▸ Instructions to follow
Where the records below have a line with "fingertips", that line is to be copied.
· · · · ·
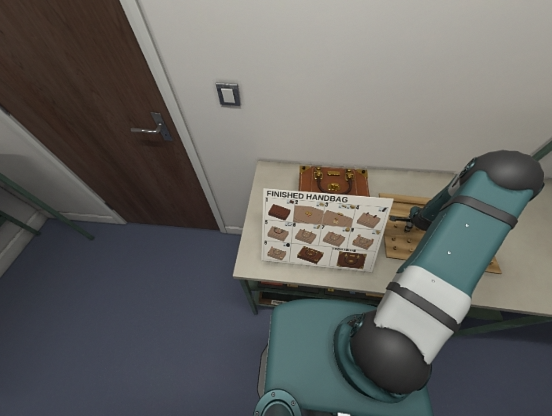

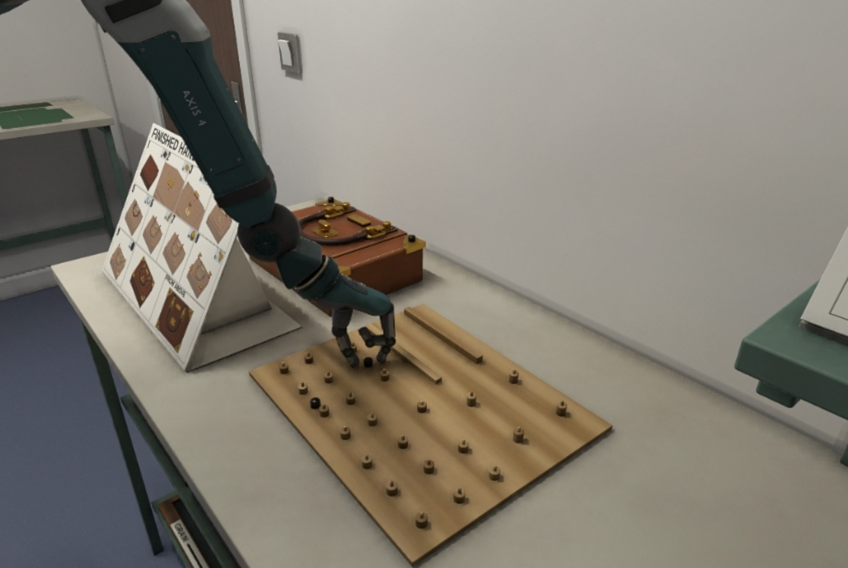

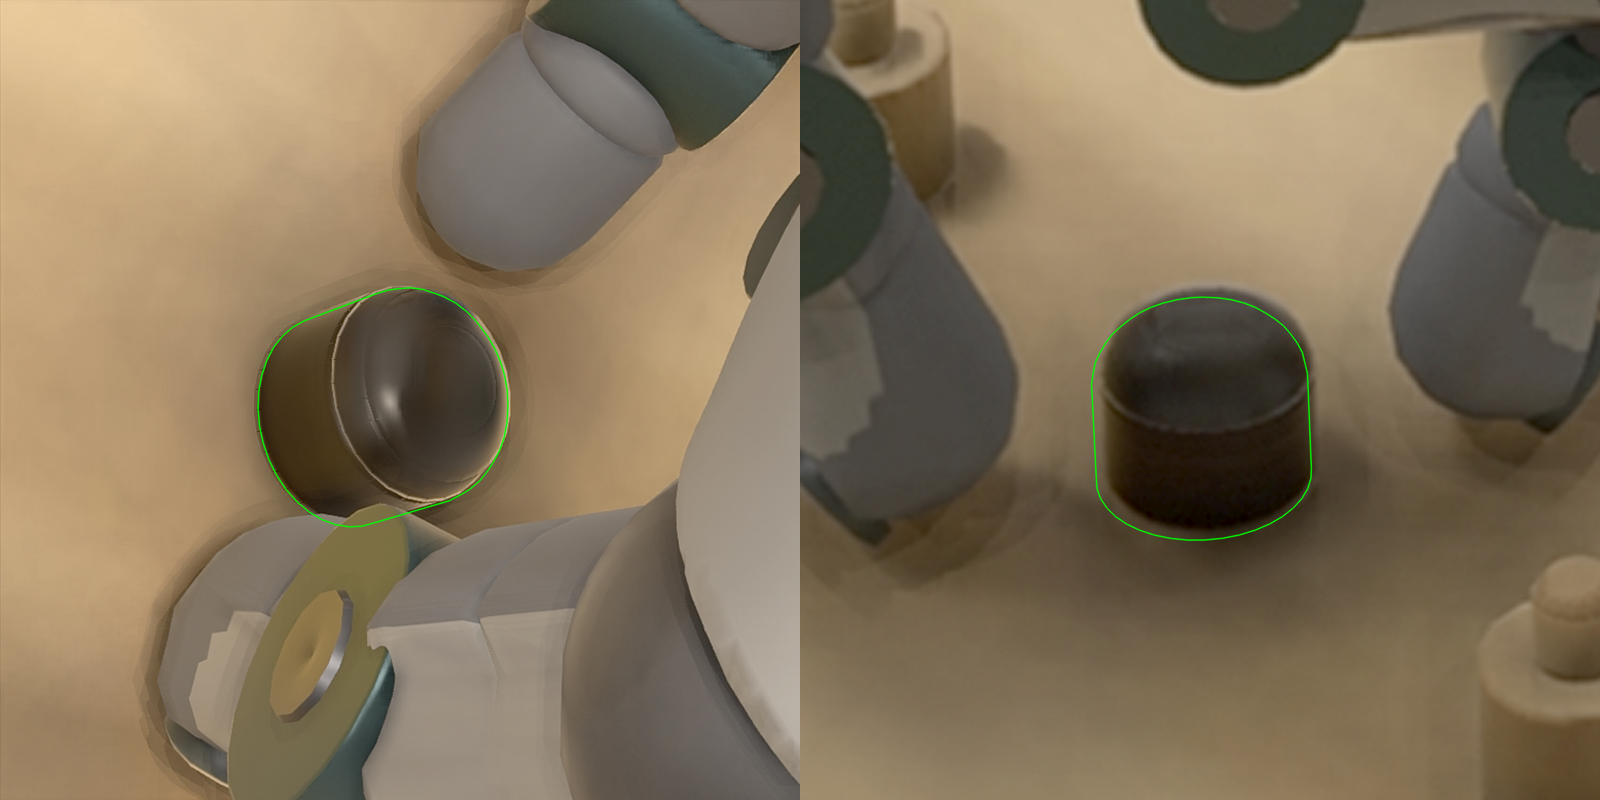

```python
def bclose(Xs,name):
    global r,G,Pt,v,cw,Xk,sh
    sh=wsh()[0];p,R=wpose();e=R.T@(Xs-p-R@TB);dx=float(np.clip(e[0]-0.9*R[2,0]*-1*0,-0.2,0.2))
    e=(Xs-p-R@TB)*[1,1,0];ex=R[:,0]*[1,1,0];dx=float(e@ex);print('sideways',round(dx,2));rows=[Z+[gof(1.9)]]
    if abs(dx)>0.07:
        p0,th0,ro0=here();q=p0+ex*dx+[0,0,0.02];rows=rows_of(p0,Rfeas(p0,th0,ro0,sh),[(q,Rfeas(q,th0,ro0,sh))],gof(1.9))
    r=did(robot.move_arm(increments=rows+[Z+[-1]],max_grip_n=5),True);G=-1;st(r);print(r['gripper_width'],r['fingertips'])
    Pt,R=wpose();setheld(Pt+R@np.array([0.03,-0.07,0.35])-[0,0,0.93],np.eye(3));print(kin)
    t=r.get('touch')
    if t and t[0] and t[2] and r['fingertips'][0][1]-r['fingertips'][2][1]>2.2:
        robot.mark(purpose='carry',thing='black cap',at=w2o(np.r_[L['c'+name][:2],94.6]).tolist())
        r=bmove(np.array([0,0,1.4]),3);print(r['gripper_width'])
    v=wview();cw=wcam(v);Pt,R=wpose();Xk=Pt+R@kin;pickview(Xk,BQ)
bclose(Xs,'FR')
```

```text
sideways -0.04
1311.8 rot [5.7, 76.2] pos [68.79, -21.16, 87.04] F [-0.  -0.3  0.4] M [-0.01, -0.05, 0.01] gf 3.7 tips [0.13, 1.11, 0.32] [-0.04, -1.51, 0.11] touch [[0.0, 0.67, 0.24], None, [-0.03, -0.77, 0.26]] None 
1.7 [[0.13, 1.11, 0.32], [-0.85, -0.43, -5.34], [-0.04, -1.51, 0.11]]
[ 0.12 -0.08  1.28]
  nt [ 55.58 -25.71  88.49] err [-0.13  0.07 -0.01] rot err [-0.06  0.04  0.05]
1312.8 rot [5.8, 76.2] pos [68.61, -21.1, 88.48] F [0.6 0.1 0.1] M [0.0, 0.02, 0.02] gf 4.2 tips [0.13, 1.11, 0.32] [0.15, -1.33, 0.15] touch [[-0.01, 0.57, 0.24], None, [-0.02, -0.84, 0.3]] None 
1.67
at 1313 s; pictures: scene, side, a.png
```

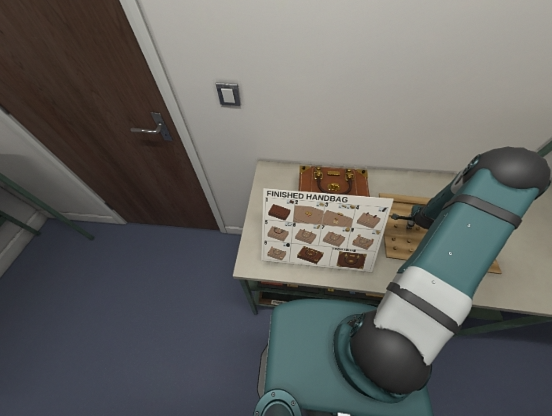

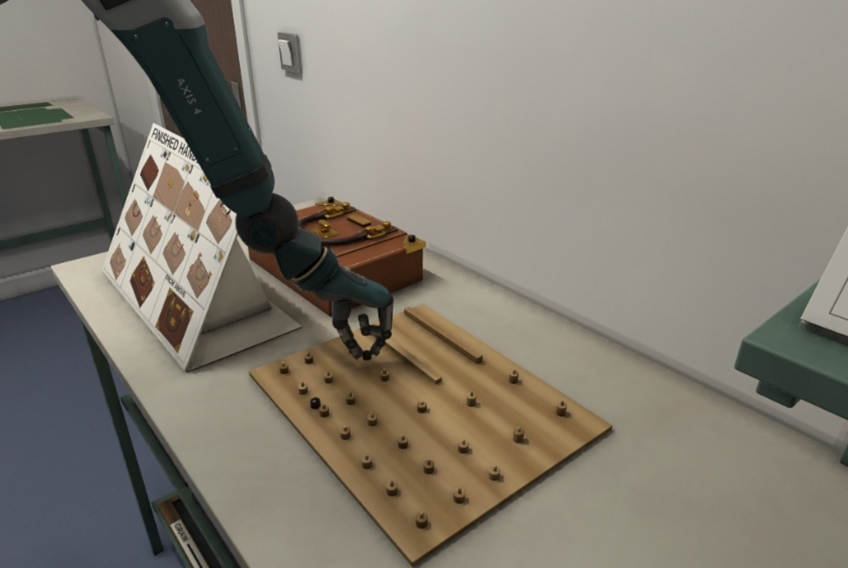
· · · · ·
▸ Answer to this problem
    r=did(robot.move_arm(increments=rows+[Z+[-1]],max_grip_n=5),True);G=-1;st(r);print(r['gripper_width'],r['fingertips'])
    if t and t[0] and t[2] and r['fingertips'][0][1]-r['fingertips'][2][1]>2.2:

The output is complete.